Note: This article was published today by the Brown Daily Herald. Originally a blog post, it was written in response to a recent speech by Robert Spencer who visited the Brown University campus for Islamofascism Week. As I outline here, I think it is a serious mistake to reference random passages in the Koran in order to paint Islam as inherently violent or oppressive. It’s the interpretation that matters, and there are very broad differences in how Muslims view their faith. Most don’t, in fact, believe in those more violent or exclusivist elements that Spencer and other such commentators are quick to cite.
There was an elephant in the room during Robert Spencer’s provocative speech last Thursday night. Spencer, the director of the website Jihad Watch, spoke as part of “Islamofascism Awareness Week” and presented a simple but highly controversial argument: that Islam is a religion of violence and oppression. Citing passages in the Quran, Spencer suggested that the Islamic faith inherently condones misogyny, abuse of homosexuals, authoritarianism and the killing of non-believers. “I do not believe that Islam at its core is a peaceful religion,” he said.
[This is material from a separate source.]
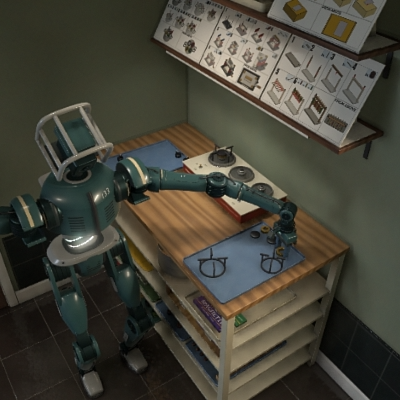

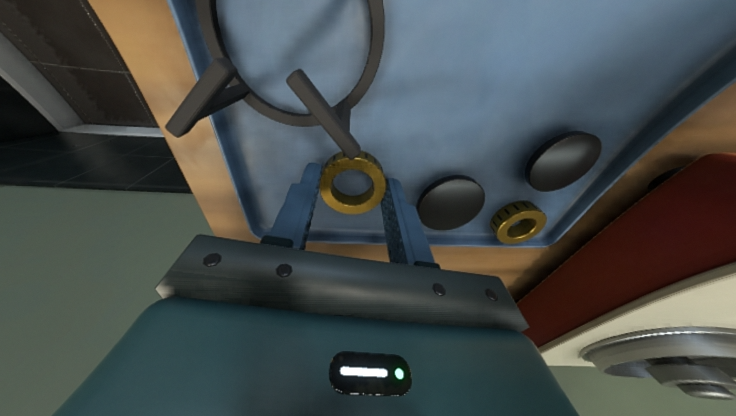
But while there is little debate that segments of the Quran could be read as a justification for bigotry or abuse, what Spencer left unsaid – a glaring omission that many in the audience later commented on – is that the overwhelming majority of Muslims don’t actually follow the passages that he cited. Throughout the Islamic world, there is little support for the notion that apostates should be killed, that non-Muslims should be taxed separately or that women should be mistreated. As with all religions, most adherents of Islam view the Quran as flexible and open to interpretation. While certain passages are embraced and followed carefully, others are tacitly rejected and ignored.
In fact, there are numerous ways of reading and interpreting the Quran in its historical context. As’ad AbuKhalil, a professor of political science at California State University, Stanislaus, suggested in a recent phone conversation that there is a “very broad interpretation of Islam across many different countries and cultures.”
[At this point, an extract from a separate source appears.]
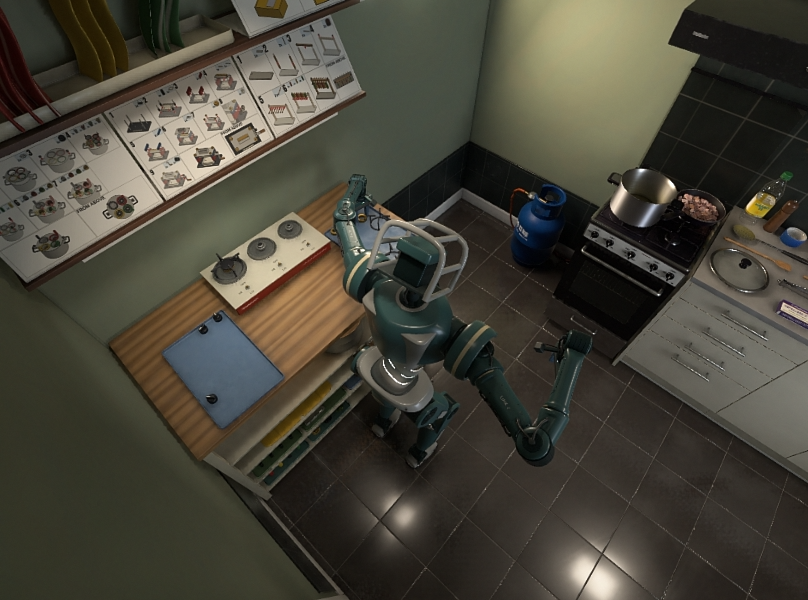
In 2003, AbuKhalil debated Spencer for FrontPage Magazine, an online conservative publication. Responding to Spencer’s assertion that Islam inherently condones violence and misogyny, he pointed out that it is absurd to cite random passages of the Quran and assume that “every Muslim is now looking for a pagan to kill, or that every Muslim engages in the beating of his wife.” The reality, he said, is that “people of every religion react to their holy text, whether it is the word of God or prophet, with much more flexibility.” Only fanatics follow the more “disturbing, intolerant, and exclusivist elements of the three holy religions.”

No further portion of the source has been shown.